Dans la salle, seul Mohamed Gnabaly, maire de L'Île-Saint-Denis (Seine-Saint-Denis), une commune au cœur de l'organisation des Jeux, apparaît serein : "Je suis devenu du jour au lendemain le maire dont la ville a le plus haut taux d'équipements sportifs du département." À ses côtés, Noëlle Chenot, maire de Surzur (Morbihan) et coprésidente de la commission du sport de l'Association des maires de France (AMF), refroidit l'atmosphère : "On n'est pas tous logés à la même enseigne. C'est bien pour les communes qui ont bénéficié des Jeux, mais il ne faut pas oublier les 36.000 autres... C'est là que le problème du financement va être primordial. On a laissé beaucoup de monde sur le carreau et aujourd'hui, on n'a pas de créneau dans nos gymnases." Un constat partagé par l'autre coprésident de la commission du sport de l'AMF et maire de Chambly (Oise), David Lazarus : "Tous les forums de rentrée, dans toutes nos villes, ont fait le même constat d'une augmentation de 20 à 30% des demandes de licences. Malheureusement, il n'y a pas assez d'équipements pour pouvoir y répondre."
Des subventions de l'ANS "accessibles"
Sur la question du financement des équipements, David Lazarus prend sa casquette de président de l'Agence nationale du sport (ANS) par intérim et reconnaît que "l'ANS s'en sort plutôt pas mal, là où, plus globalement, les crédits du sport sont en baisse. On devrait pouvoir faire face cette année à l'ensemble de la seconde phase du Plan 5.000 équipements, qui vise à réaliser des équipements structurants et de proximité." De son côté, Frédéric Sanaur, directeur général de l'ANS, se félicite de la "stabilisation du budget de l'agence autour de 400 millions d'euros, contre 270 millions à son lancement il y a cinq ans".

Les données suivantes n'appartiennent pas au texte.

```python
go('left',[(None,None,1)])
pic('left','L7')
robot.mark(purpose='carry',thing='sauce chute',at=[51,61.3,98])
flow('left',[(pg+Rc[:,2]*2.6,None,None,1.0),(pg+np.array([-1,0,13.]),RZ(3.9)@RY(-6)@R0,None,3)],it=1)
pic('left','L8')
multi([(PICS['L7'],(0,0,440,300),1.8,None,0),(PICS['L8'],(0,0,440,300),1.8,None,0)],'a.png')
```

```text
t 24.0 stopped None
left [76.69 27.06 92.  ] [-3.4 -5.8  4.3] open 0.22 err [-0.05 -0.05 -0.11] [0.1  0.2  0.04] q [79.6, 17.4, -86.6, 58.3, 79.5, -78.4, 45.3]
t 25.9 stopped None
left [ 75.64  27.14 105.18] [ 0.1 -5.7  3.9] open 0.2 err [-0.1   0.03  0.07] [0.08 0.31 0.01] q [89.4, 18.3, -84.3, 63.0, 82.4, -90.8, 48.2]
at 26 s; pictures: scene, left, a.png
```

Noëlle Chenot, peu suspecte de donner dans la langue de bois, y va aussi de son satisfecit : "L'ANS a apporté aux petites communes une grande chose qu'on a peu ailleurs : la possibilité de monter des projets de subvention acceptables par tous, sans avoir derrière une équipe municipale qui soit une bête de concours. Car s'il y a une chose que l'État a bien comprise, c'est que plus il nous complexifie l'affaire moins on est nombreux à remplir des demandes. Si le plan 5.000 équipements a si bien marché, c'est que tout le monde a pu remplir ces dossiers, c'était hyper accessible."
"On n'est pas là pour donner un avis consultatif"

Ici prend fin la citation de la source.